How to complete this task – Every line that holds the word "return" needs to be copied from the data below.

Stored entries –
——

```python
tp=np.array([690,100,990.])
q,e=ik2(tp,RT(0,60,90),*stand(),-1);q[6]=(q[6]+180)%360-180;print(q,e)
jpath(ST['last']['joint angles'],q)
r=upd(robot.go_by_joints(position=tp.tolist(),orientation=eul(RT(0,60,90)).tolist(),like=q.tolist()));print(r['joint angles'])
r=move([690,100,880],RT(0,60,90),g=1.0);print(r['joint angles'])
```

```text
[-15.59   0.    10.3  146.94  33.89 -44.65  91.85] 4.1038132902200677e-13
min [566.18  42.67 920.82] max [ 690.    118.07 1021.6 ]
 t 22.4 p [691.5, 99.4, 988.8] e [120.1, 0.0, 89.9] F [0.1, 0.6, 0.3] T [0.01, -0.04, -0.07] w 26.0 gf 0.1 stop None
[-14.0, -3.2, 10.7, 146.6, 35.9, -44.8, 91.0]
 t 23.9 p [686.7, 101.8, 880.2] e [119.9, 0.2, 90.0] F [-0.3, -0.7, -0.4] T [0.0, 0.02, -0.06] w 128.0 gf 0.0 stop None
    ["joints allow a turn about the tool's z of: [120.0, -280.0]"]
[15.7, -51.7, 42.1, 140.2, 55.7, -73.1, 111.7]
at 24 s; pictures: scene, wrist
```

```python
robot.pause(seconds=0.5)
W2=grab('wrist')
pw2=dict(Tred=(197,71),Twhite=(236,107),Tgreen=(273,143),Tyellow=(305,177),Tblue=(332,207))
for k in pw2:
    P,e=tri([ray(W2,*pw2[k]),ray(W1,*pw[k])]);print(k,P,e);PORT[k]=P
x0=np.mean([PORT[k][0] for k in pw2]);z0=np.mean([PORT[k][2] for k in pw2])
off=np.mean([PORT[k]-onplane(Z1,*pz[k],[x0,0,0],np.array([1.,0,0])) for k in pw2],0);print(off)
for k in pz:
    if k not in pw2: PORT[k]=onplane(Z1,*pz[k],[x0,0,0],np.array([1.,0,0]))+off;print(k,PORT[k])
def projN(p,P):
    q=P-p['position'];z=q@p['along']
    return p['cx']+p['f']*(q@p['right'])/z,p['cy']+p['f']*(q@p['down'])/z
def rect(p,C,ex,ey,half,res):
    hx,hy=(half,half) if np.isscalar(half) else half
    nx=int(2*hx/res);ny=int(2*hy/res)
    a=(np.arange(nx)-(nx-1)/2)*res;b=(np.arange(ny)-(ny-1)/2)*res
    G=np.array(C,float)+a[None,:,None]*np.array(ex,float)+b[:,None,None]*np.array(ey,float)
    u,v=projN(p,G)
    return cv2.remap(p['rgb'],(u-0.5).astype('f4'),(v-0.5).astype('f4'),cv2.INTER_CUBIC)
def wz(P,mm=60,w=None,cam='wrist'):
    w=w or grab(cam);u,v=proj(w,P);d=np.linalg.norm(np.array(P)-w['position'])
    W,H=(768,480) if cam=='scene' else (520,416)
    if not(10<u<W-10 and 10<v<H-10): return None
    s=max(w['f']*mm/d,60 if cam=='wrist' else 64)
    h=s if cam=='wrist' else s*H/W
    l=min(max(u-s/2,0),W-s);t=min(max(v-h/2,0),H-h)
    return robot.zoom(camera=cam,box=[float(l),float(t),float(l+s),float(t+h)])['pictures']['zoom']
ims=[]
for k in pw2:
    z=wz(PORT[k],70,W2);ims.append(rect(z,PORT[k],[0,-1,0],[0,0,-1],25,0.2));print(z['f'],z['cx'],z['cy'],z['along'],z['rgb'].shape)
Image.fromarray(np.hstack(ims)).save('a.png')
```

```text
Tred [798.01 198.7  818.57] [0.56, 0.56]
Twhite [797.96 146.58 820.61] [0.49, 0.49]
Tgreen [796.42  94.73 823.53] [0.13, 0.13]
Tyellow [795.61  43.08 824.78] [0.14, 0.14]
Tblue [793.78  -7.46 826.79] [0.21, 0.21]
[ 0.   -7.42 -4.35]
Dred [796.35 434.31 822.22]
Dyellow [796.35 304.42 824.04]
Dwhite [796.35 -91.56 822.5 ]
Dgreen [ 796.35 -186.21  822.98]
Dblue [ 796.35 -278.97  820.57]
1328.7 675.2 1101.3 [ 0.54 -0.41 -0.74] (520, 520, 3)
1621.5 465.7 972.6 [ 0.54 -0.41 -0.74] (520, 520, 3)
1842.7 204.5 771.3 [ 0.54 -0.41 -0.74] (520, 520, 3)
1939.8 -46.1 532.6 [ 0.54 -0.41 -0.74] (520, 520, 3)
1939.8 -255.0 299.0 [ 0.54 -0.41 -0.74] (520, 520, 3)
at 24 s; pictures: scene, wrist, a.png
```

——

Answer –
    return p['cx']+p['f']*(q@p['right'])/z,p['cy']+p['f']*(q@p['down'])/z
    return cv2.remap(p['rgb'],(u-0.5).astype('f4'),(v-0.5).astype('f4'),cv2.INTER_CUBIC)
    if not(10<u<W-10 and 10<v<H-10): return None
    return robot.zoom(camera=cam,box=[float(l),float(t),float(l+s),float(t+h)])['pictures']['zoom']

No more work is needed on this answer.